Шарлотта Бронте делает выбор. Викторианская любовь (Агишева) - страница 59

Ноги сами привели ее в Saint-Josse-ten-Noode, на протестантское кладбище Брюсселя, где под серой мраморной плитой, окруженной зеленым дерном, лежала Марта Тейлор. Если бы Шарлотте сказали, что она уже несколько дней кряду бродит по Брюсселю, забираясь в самые дальние его закоулки и невесть как возвращаясь в сумерках на рю Изабель, она бы не поверила: все это происходило машинально и как будто помимо ее воли. Но сейчас, среди каменных крестов, тусклых венков из бессмертника и растений, которые в таком сочетании встречаются только здесь – кипарис, ива, тис, – она почувствовала, что успокаивается. Или высокая трава и могилы напомнили ей Хауорт? Как давно она не выходила из дома и не ступала меж надгробий по направлению к церкви. Она подошла к колокольне, стоявшей на холме в центре кладбища, и огляделась. Вокруг простирались поля, и ничто еще не говорило о том, что совсем скоро город поглотит и эту местность, и это кладбище, стерев его с лица земли. От порыва ветра колокол заговорил, будто призывая ее к чему-то, и Шарлотта подумала о том, что давно не была в церкви и ей надо исповедаться. Столько муки в душе, она виновата, грешна – и необходимо открыться. Тут же она почувствовала, что не сможет быть откровенной с мистером Дженкинсом, и это тоже ее грех, может быть, еще более тяжкий, чем остальные, ведь она принадлежит протестантской вере и католицизм ей чужд.
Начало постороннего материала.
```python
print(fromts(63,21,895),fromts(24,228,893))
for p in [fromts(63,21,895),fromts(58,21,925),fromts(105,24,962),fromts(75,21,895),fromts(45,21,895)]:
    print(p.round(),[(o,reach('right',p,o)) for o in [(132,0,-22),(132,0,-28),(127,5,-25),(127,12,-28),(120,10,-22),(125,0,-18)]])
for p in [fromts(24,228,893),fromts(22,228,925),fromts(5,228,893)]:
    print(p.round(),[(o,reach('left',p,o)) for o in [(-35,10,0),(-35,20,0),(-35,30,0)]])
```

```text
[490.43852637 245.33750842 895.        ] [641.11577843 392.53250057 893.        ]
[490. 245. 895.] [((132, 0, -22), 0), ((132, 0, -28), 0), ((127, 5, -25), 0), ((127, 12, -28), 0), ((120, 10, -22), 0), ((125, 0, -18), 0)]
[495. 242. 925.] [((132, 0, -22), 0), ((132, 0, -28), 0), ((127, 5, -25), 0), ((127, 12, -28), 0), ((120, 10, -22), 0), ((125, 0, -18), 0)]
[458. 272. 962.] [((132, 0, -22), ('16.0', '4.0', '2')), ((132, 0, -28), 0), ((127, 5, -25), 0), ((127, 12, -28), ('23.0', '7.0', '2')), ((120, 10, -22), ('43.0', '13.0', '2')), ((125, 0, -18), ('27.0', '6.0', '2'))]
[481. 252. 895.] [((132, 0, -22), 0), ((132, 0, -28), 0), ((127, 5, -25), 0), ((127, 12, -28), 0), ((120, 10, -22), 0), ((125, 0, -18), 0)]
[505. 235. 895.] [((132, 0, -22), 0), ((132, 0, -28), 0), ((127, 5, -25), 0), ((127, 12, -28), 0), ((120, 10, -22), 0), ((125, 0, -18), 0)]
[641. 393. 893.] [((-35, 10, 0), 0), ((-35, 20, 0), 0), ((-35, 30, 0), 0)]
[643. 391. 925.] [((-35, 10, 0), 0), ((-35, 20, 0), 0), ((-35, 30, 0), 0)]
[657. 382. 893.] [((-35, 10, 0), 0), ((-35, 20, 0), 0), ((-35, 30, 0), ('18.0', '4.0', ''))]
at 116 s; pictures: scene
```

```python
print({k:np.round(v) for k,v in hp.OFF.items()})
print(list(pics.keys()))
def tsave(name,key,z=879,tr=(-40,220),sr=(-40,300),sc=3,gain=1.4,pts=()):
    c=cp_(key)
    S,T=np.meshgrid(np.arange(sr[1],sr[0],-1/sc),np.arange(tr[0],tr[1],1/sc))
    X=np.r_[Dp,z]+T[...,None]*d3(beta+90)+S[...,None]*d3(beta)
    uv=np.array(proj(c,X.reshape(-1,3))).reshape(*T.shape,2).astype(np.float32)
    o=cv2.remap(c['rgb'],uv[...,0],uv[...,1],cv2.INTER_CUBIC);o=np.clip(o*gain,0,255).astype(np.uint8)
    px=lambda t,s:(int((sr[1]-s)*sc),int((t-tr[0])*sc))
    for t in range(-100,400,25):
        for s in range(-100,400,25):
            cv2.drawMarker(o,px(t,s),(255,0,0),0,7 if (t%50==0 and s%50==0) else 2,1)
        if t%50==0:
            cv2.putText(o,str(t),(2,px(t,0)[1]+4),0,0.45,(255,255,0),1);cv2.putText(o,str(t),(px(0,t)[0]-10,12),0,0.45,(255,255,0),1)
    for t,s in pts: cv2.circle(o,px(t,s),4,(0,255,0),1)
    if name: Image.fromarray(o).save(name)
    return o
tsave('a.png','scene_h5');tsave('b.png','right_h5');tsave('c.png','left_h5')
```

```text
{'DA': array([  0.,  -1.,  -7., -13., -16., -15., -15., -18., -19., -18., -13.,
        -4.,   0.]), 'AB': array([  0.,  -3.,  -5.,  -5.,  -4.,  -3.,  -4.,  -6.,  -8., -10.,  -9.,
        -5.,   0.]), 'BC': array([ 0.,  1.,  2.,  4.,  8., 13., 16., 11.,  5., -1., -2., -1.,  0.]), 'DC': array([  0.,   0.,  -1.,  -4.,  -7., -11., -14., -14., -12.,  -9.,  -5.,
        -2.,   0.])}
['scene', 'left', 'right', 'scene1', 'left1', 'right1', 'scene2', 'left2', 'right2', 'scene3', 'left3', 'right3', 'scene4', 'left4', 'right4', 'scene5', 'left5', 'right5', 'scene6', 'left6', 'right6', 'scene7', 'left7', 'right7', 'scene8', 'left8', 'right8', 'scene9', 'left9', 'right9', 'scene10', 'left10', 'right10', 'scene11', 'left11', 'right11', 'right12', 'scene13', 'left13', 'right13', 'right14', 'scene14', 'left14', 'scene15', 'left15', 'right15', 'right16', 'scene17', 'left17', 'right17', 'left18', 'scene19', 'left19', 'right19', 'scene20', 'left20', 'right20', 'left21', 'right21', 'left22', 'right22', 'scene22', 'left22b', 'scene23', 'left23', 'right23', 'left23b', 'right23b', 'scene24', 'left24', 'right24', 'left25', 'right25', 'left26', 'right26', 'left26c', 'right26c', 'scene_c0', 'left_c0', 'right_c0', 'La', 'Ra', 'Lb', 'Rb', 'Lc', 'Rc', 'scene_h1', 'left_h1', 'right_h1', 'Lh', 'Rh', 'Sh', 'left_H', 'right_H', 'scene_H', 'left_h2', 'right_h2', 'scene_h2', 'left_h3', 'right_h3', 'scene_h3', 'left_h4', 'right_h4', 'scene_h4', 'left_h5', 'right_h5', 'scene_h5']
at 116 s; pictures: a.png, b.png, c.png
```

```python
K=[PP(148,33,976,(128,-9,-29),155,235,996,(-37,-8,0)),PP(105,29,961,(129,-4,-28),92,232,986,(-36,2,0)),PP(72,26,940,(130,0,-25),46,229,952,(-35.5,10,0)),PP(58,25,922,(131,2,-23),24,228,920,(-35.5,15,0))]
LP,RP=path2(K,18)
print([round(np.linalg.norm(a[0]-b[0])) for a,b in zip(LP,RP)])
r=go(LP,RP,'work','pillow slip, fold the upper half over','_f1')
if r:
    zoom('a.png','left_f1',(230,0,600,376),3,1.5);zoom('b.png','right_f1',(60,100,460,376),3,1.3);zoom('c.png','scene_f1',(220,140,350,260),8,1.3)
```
Воистину надо было приехать на континент, чтобы осознать это. Именно здесь, увидев роскошь и величие католических храмов, она отчетливо поняла, что Бог – это одно, а Рим – это другое. В католических обрядах ей виделись фальшь и фарисейство. Однажды днем Зоэ пригласила ее на балкон, чтобы посмотреть на грандиозное шествие военных и духовных лиц. Грузный архиепископ в кружевах и батисте напомнил тогда Шарлотте воробья в оперении райской птицы, а немыслимо разодетые и разукрашенные девочки – вовсе не прислужниц Господа. Ей казалось, что цветы, позолота, блеск свечей и парчи отвлекают духовный взор человека от подлинного постижения сути Божьей. И когда Константин (а он, конечно, был верным католиком) как-то упрекнул ее в том, что она посещает все протестантские храмы Брюсселя без разбору – и англиканский, и лютеранский, и пресвитерианский, – она с жаром стала объяснять ему, что как раз и мечтает о единстве и общности их учения, о том, что ничто не препятствует им однажды слиться в великий священный союз, правда, почему-то не допуская туда при этом католиков. Он был так потрясен ее смелостью и горячностью, что даже не стал спорить. Истинная дочь англиканского священника, она ценила строгость и скромность протестантских обрядов и верность одному только Писанию. Шарлотта много думала об этом в Бельгии, ее неприязнь к католикам не исчезла и много позже – или тогда она еще более усилилась благодаря неприязни к мадам Эже? Так или иначе, в “Городке” она выскажется прямо: “Для блага человечества делается мало, еще менее для славы господней. Всюду смерть, и плач, и голод, отворяется кладезь бездны, и земля поражается язвою: а для чего? Чтобы духовенство могло гордо шагать во славе и величии, утверждая владычество безжалостного Молоха – „святой церкви“” (глава XXXIV “Яблоко раздора”).